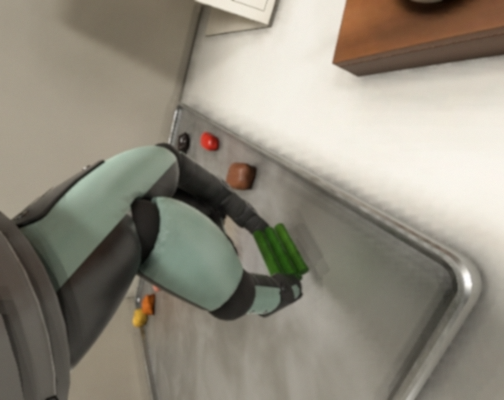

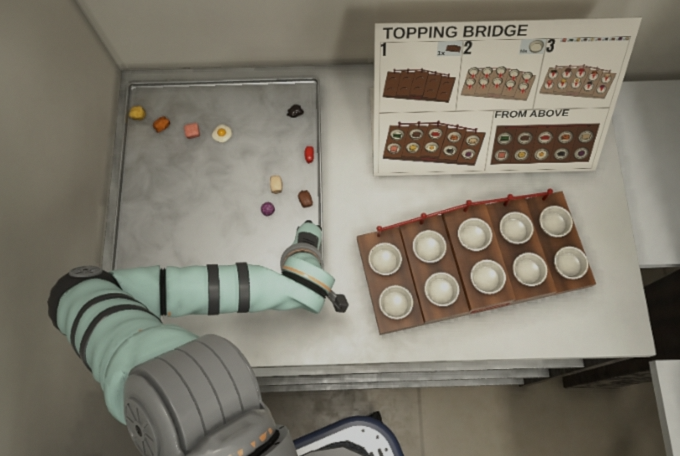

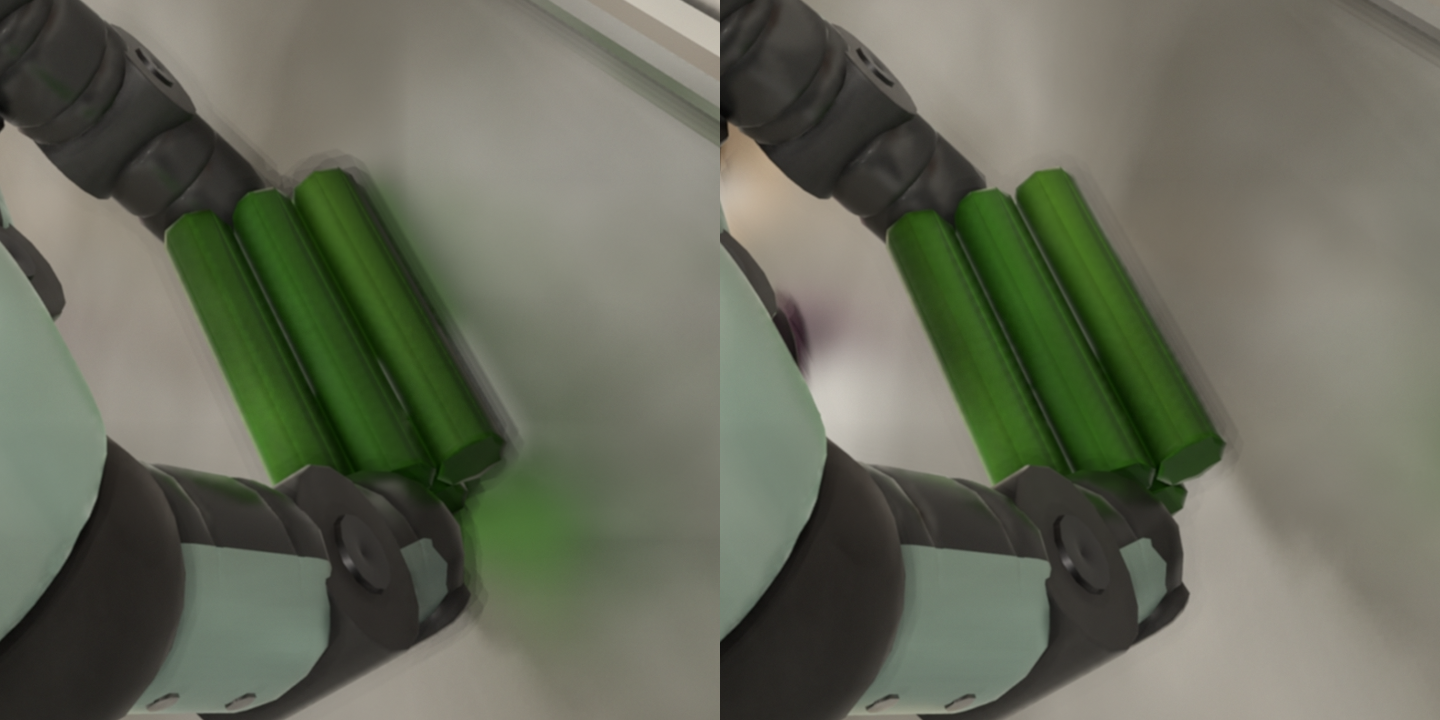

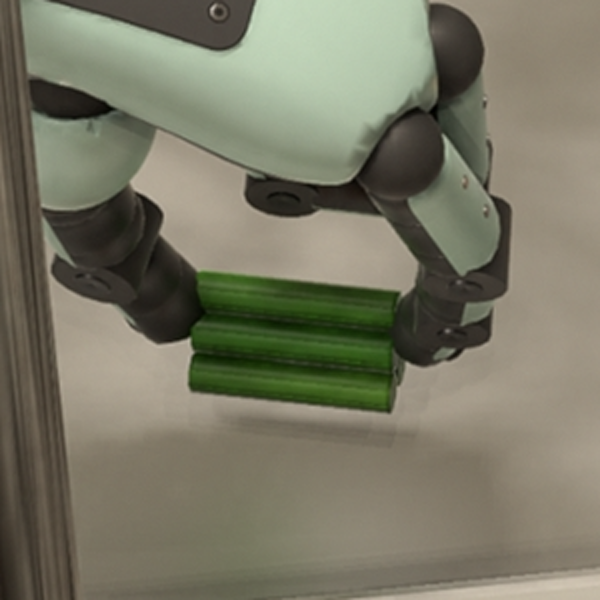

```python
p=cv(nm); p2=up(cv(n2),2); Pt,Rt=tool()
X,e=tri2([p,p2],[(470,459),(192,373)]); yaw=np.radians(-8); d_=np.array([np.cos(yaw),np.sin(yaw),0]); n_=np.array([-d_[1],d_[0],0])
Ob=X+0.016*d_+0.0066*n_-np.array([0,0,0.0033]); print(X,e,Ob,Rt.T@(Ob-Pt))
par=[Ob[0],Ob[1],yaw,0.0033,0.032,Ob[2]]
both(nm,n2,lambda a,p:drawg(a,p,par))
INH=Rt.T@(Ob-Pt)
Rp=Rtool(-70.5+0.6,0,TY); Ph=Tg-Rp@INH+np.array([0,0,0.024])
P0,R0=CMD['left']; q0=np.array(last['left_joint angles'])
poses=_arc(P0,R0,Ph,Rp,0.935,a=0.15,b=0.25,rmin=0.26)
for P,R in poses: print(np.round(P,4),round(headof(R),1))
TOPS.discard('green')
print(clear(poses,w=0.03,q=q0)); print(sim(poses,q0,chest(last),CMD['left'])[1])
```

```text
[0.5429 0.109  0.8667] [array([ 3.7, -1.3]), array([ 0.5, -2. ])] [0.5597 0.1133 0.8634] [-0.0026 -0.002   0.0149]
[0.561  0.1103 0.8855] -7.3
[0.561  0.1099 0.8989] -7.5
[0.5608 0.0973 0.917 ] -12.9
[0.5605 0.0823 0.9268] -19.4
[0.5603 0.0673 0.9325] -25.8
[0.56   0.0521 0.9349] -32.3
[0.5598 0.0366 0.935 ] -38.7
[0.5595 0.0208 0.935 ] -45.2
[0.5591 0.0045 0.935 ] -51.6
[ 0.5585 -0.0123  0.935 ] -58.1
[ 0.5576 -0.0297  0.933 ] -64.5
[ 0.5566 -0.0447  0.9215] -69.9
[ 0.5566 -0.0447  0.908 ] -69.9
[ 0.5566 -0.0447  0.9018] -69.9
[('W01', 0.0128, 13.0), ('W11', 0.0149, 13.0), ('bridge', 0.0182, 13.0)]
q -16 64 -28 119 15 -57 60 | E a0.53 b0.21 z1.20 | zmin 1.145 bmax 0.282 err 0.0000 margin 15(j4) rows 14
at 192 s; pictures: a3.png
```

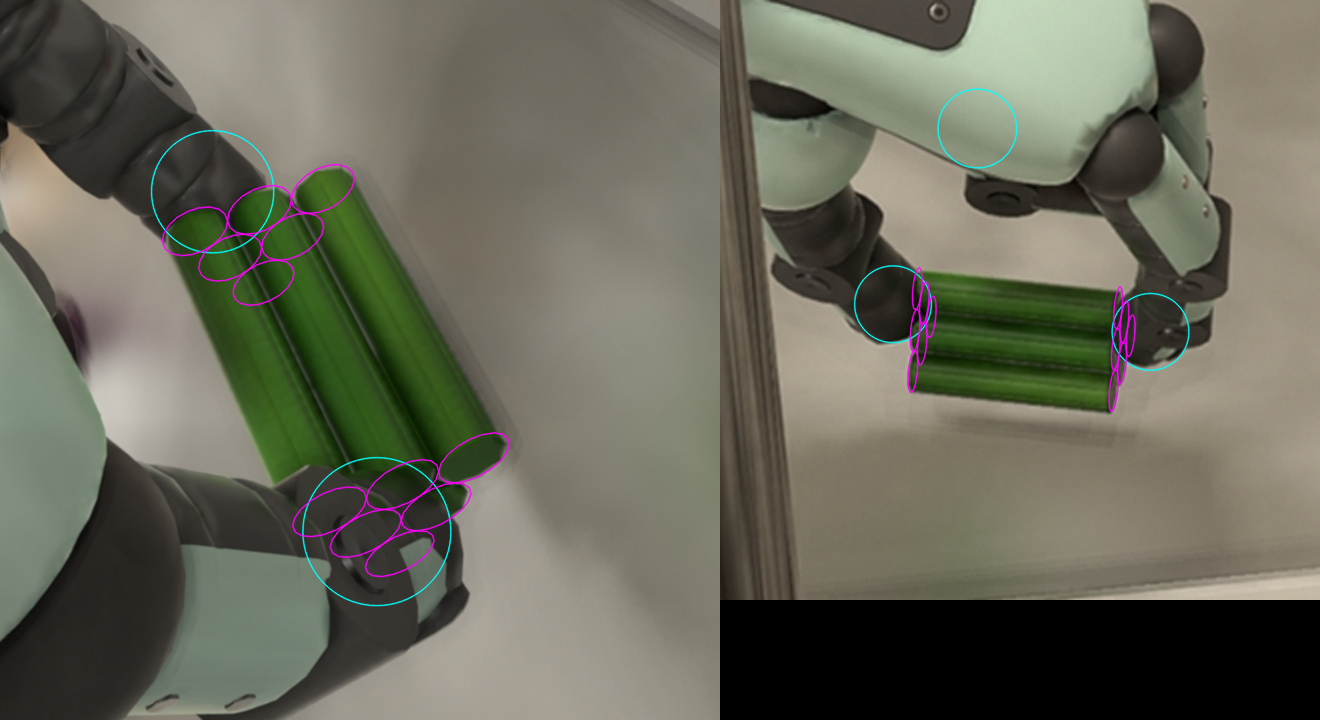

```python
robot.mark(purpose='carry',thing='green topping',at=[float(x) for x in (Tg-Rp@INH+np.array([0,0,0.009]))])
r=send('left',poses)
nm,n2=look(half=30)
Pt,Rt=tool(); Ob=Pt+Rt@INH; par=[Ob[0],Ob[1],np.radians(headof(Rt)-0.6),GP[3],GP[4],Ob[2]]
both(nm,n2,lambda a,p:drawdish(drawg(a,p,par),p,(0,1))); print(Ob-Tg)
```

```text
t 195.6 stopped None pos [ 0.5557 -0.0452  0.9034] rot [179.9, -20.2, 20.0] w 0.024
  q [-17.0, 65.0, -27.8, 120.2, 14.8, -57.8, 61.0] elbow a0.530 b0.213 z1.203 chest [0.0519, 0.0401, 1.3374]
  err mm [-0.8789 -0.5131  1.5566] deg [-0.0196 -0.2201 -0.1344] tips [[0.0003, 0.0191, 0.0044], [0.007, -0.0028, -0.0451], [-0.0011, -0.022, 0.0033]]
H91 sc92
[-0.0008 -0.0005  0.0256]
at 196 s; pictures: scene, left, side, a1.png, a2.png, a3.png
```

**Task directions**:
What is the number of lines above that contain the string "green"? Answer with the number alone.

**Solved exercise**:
2